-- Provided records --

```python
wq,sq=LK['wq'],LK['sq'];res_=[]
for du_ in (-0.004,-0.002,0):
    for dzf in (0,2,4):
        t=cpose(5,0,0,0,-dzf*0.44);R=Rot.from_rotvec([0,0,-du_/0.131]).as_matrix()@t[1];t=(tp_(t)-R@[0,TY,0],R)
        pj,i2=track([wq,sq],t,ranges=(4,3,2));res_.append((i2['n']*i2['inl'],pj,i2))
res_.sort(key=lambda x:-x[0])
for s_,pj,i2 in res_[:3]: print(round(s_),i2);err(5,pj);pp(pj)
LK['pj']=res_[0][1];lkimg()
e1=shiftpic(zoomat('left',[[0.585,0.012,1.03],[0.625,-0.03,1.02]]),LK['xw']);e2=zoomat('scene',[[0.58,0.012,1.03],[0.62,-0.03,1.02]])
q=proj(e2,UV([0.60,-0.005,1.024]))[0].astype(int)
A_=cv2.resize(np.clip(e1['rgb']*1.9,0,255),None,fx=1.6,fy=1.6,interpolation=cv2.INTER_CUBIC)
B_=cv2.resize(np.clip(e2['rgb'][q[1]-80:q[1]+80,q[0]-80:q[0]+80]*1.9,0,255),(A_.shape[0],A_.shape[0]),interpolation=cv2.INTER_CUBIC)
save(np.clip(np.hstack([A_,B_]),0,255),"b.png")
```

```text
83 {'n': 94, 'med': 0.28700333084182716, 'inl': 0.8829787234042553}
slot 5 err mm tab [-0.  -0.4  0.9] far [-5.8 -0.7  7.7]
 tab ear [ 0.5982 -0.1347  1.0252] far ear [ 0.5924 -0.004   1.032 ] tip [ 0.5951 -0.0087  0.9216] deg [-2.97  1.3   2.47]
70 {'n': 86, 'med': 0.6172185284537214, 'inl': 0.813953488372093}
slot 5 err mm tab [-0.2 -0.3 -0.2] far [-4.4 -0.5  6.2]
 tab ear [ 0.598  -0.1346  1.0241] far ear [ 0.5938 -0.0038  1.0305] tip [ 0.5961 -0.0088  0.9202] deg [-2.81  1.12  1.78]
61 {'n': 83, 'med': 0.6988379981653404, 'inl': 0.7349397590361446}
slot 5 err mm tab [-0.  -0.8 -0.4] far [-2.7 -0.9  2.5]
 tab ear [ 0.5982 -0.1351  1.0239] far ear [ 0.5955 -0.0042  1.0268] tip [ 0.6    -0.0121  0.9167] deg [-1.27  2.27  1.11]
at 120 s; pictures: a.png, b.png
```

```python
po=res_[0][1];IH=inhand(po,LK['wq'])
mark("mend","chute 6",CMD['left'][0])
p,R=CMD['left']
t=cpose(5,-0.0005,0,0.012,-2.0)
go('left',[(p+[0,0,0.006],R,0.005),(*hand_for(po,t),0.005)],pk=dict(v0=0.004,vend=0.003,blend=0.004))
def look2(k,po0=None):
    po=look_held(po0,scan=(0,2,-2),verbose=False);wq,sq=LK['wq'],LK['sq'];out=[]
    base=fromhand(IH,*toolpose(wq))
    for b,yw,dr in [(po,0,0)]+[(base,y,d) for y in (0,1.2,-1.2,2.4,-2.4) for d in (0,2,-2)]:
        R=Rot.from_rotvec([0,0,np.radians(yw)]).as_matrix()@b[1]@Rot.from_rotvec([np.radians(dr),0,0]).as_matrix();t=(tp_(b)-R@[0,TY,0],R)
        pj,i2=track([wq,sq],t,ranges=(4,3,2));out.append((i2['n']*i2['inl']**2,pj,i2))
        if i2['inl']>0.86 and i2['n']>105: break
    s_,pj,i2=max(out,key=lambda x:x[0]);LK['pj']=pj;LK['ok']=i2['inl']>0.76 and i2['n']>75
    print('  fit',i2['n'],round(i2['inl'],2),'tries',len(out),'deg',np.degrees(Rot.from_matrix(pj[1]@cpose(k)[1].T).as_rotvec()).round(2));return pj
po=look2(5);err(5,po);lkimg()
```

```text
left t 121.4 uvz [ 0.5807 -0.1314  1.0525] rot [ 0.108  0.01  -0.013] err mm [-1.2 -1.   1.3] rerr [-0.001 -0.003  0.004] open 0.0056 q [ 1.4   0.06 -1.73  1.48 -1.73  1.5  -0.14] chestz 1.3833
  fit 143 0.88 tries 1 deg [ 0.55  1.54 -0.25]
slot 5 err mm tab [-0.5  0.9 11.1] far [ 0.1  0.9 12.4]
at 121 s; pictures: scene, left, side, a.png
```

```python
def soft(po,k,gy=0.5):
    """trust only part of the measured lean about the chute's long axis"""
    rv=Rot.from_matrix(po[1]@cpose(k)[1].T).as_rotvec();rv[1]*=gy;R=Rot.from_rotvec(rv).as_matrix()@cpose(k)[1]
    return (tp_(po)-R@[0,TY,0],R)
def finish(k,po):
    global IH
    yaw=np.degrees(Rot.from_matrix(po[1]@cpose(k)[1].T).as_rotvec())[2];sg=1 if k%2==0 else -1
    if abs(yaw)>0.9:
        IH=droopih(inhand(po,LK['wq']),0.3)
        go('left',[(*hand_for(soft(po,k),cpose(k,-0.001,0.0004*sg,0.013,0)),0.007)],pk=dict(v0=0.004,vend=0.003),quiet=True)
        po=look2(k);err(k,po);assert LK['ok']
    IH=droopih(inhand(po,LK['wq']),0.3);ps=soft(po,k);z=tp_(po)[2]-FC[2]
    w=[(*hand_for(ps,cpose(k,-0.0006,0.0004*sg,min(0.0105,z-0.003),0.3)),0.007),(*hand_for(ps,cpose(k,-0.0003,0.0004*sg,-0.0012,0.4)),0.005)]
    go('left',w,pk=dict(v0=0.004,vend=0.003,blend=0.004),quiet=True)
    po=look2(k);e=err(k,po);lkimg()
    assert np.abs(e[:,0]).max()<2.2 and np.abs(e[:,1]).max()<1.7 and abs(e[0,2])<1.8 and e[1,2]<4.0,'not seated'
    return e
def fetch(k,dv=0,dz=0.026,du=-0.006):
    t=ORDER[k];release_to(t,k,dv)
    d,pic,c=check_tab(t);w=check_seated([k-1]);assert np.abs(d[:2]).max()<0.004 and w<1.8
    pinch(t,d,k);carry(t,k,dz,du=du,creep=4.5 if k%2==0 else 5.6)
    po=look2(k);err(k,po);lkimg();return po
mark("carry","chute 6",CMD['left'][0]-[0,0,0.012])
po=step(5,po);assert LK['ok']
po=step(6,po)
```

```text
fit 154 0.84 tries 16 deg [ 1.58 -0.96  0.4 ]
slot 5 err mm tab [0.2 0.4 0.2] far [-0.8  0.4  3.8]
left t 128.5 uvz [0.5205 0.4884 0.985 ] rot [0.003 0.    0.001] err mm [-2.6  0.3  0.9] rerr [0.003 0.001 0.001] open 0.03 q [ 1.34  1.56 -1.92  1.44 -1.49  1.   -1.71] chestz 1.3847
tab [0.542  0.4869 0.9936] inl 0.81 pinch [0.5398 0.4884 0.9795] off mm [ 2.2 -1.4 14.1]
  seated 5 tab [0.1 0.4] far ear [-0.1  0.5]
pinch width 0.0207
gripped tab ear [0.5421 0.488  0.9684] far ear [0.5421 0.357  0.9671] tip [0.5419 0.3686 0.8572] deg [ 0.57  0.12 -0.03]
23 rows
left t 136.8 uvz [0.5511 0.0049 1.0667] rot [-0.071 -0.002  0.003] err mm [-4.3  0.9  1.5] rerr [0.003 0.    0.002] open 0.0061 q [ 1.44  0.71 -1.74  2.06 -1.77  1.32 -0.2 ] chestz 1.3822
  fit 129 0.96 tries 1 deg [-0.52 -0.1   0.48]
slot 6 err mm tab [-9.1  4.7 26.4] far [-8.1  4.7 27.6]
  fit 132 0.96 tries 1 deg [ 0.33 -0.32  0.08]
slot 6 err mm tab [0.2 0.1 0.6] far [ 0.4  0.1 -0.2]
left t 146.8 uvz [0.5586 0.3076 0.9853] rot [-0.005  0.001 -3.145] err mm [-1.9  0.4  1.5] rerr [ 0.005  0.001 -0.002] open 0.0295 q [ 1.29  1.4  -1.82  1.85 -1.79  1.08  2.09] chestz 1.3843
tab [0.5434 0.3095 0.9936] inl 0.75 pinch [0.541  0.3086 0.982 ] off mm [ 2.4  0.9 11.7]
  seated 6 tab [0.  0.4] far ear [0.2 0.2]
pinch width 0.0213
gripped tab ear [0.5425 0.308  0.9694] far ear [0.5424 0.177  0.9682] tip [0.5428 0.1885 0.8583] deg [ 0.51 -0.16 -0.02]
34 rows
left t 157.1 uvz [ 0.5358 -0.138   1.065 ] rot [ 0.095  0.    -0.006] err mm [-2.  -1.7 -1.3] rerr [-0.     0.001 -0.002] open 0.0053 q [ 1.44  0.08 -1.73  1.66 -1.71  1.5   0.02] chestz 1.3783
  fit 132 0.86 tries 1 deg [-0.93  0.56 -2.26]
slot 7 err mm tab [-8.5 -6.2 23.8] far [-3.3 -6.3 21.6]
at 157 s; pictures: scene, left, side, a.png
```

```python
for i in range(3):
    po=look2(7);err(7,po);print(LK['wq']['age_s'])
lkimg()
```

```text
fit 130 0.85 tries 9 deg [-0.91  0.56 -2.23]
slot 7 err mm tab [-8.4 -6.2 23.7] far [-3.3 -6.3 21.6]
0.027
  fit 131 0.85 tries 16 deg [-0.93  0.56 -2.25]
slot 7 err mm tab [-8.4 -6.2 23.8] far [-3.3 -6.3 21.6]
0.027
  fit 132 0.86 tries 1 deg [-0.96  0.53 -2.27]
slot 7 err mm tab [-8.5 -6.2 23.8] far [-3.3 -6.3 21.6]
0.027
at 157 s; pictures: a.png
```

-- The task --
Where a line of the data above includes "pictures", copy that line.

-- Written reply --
at 120 s; pictures: a.png, b.png
at 121 s; pictures: scene, left, side, a.png
at 157 s; pictures: scene, left, side, a.png
at 157 s; pictures: a.png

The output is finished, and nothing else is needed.